You hear the shower turn off, and you spring to your feet. You throw open the door to Bro's fridge and grab something and make your way out of the room and back into Dave's.

When Bro leaves the bathroom you pretend to be inspecting a fetus in a jar, though it's gross and weird and you wish it didn't exist.

You place the container of... Whipped freaking cream you had grabbed from the fridge next to one of your bags, grab your items for freshening up, and proceed to take a nice cool shower, since this is not Washington, and this apartment is literally the surface of the fucking sun.

-

You're all showered and fresh and you feel like a supermodel, but you're just John, and that upsets you a bit. Bro is lounging on the futon while on his laptop. When he hears you come in, he sets it down and gets up.
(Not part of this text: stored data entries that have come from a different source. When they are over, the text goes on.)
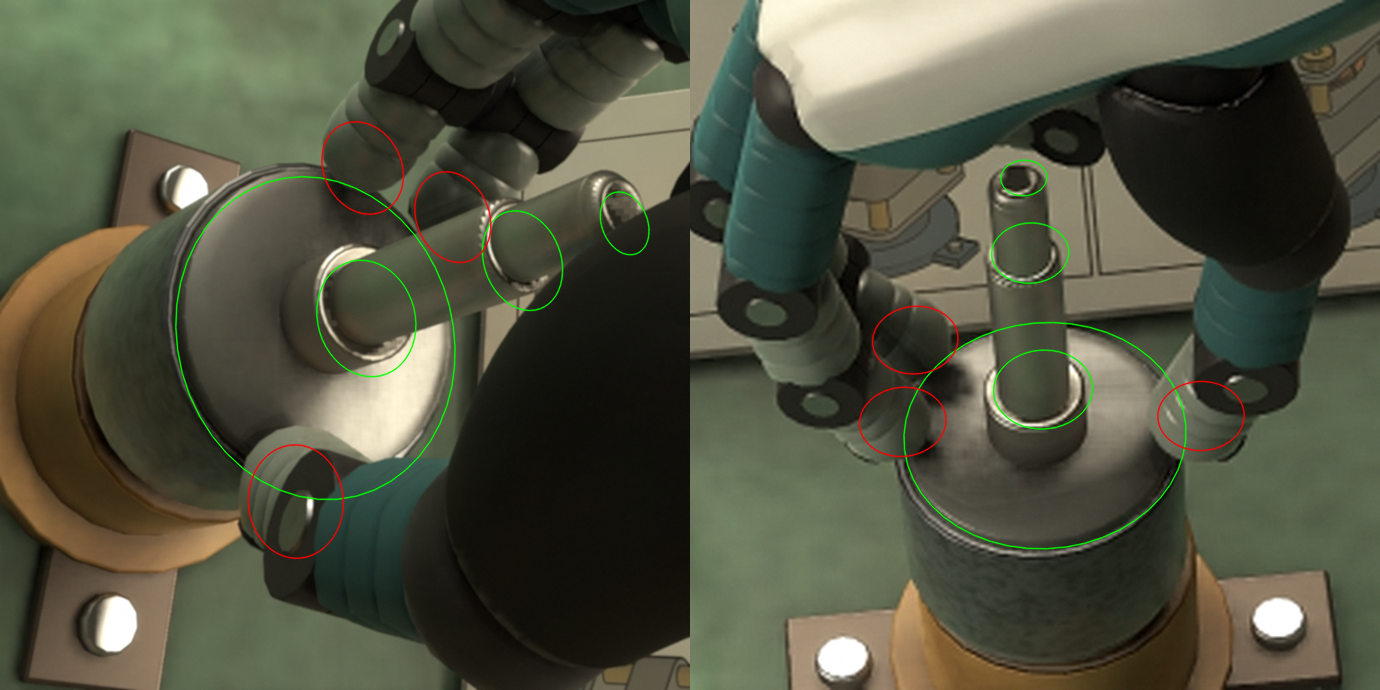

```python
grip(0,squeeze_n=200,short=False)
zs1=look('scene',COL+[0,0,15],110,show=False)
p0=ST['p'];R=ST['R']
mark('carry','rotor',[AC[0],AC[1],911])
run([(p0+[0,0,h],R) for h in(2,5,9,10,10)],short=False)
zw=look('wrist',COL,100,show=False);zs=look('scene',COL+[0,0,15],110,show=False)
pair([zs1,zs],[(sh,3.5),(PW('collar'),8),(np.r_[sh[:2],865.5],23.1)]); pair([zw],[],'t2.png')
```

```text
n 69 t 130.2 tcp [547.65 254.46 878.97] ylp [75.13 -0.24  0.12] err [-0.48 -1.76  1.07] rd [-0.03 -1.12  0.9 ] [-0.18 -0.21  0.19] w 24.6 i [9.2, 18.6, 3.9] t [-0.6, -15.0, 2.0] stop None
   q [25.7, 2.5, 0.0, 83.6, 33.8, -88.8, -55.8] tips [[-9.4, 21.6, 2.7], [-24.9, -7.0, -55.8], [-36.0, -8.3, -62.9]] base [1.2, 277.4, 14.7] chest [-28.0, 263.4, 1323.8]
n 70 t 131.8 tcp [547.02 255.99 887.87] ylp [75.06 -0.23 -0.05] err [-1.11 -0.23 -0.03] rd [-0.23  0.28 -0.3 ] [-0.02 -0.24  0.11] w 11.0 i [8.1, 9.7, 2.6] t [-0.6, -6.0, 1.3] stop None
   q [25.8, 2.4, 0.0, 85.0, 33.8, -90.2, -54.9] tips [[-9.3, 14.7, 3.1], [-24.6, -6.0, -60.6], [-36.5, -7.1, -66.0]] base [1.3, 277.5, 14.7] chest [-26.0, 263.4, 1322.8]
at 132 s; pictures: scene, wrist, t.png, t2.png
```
"Let's go." You get a little excited.

"Where?"

"Somewhere I can get myself a mountain of French toast. We're also taking your car, so grab your keys." You roll your eyes and get retrieve them from the coffee table. As you two ascend the staircase to hell (the lobby), the silence is painfully awkward. Your hands are shoved into the pockets of your cargos, and your eyes focus on your feet.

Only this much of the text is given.